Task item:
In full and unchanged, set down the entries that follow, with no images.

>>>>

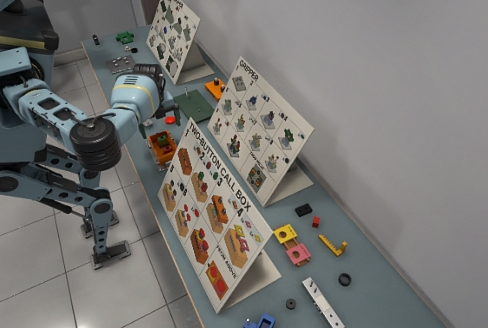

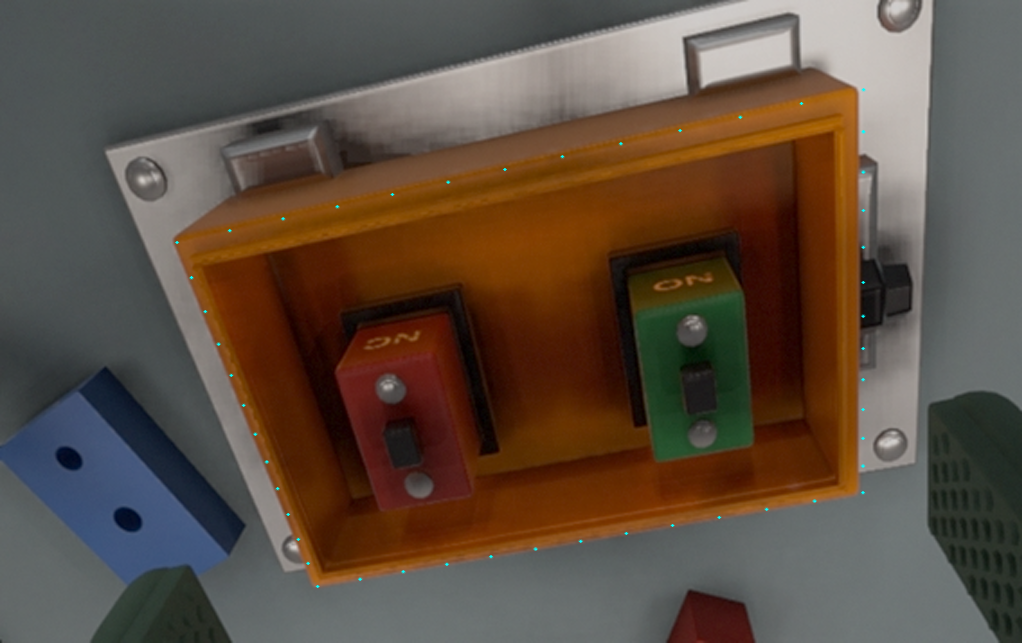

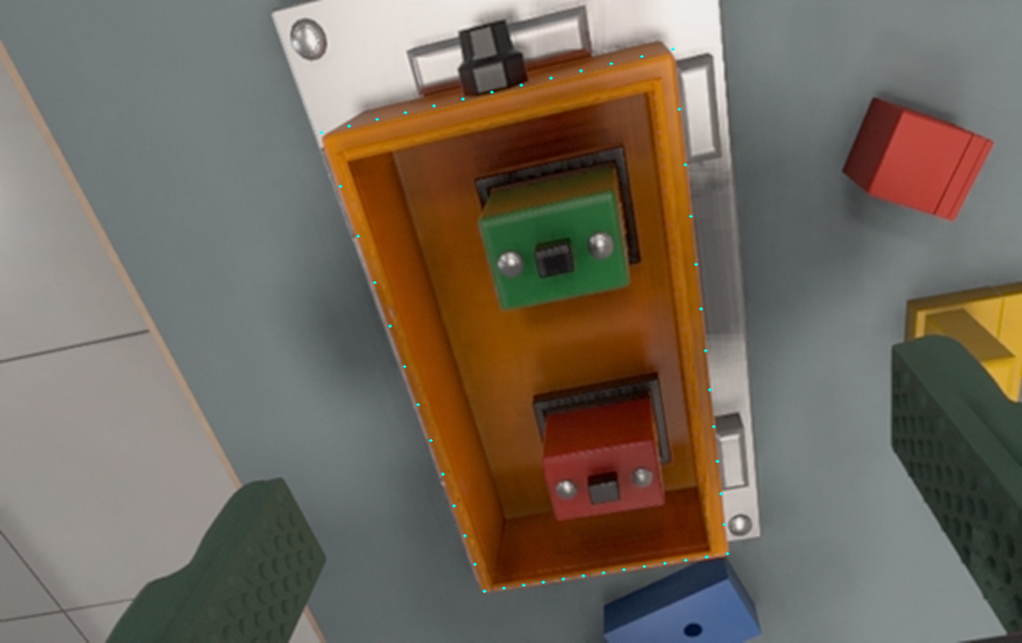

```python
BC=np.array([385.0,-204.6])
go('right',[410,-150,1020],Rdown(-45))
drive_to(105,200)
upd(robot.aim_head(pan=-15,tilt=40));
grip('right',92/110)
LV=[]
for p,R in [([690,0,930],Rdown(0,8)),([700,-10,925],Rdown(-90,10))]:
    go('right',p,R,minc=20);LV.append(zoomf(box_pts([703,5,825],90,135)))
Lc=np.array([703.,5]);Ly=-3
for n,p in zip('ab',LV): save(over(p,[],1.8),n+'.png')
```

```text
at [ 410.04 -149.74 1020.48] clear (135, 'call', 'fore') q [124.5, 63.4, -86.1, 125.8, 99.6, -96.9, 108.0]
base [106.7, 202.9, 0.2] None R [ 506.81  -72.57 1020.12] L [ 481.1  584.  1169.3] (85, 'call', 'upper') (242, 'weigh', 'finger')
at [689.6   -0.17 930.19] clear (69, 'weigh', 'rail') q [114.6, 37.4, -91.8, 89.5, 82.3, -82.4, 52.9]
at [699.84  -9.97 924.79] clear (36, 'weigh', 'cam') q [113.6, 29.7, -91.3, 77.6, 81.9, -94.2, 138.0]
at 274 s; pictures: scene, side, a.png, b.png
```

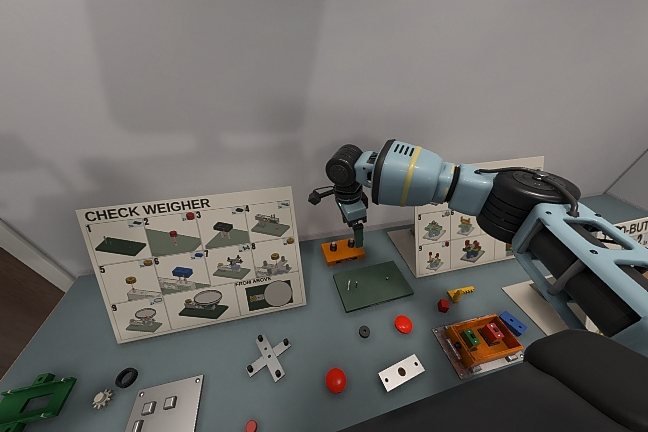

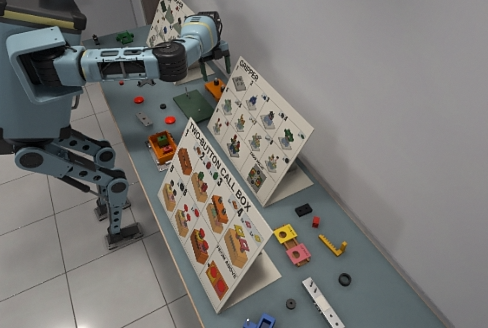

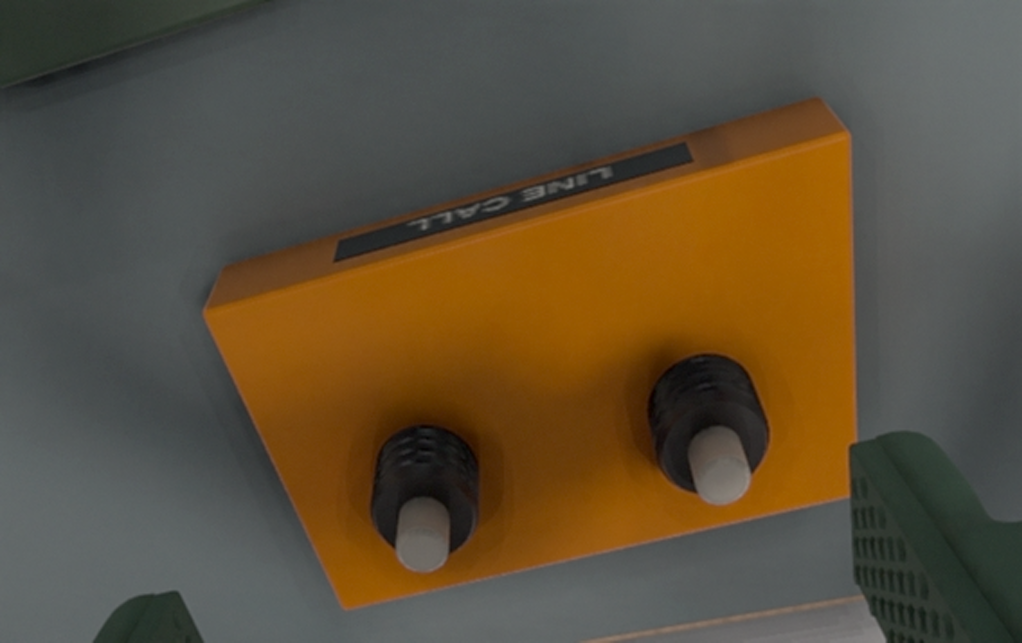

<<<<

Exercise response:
```python
BC=np.array([385.0,-204.6])
go('right',[410,-150,1020],Rdown(-45))
drive_to(105,200)
upd(robot.aim_head(pan=-15,tilt=40));
grip('right',92/110)
LV=[]
for p,R in [([690,0,930],Rdown(0,8)),([700,-10,925],Rdown(-90,10))]:
    go('right',p,R,minc=20);LV.append(zoomf(box_pts([703,5,825],90,135)))
Lc=np.array([703.,5]);Ly=-3
for n,p in zip('ab',LV): save(over(p,[],1.8),n+'.png')
```

```text
at [ 410.04 -149.74 1020.48] clear (135, 'call', 'fore') q [124.5, 63.4, -86.1, 125.8, 99.6, -96.9, 108.0]
base [106.7, 202.9, 0.2] None R [ 506.81  -72.57 1020.12] L [ 481.1  584.  1169.3] (85, 'call', 'upper') (242, 'weigh', 'finger')
at [689.6   -0.17 930.19] clear (69, 'weigh', 'rail') q [114.6, 37.4, -91.8, 89.5, 82.3, -82.4, 52.9]
at [699.84  -9.97 924.79] clear (36, 'weigh', 'cam') q [113.6, 29.7, -91.3, 77.6, 81.9, -94.2, 138.0]
at 274 s; pictures: scene, side, a.png, b.png
```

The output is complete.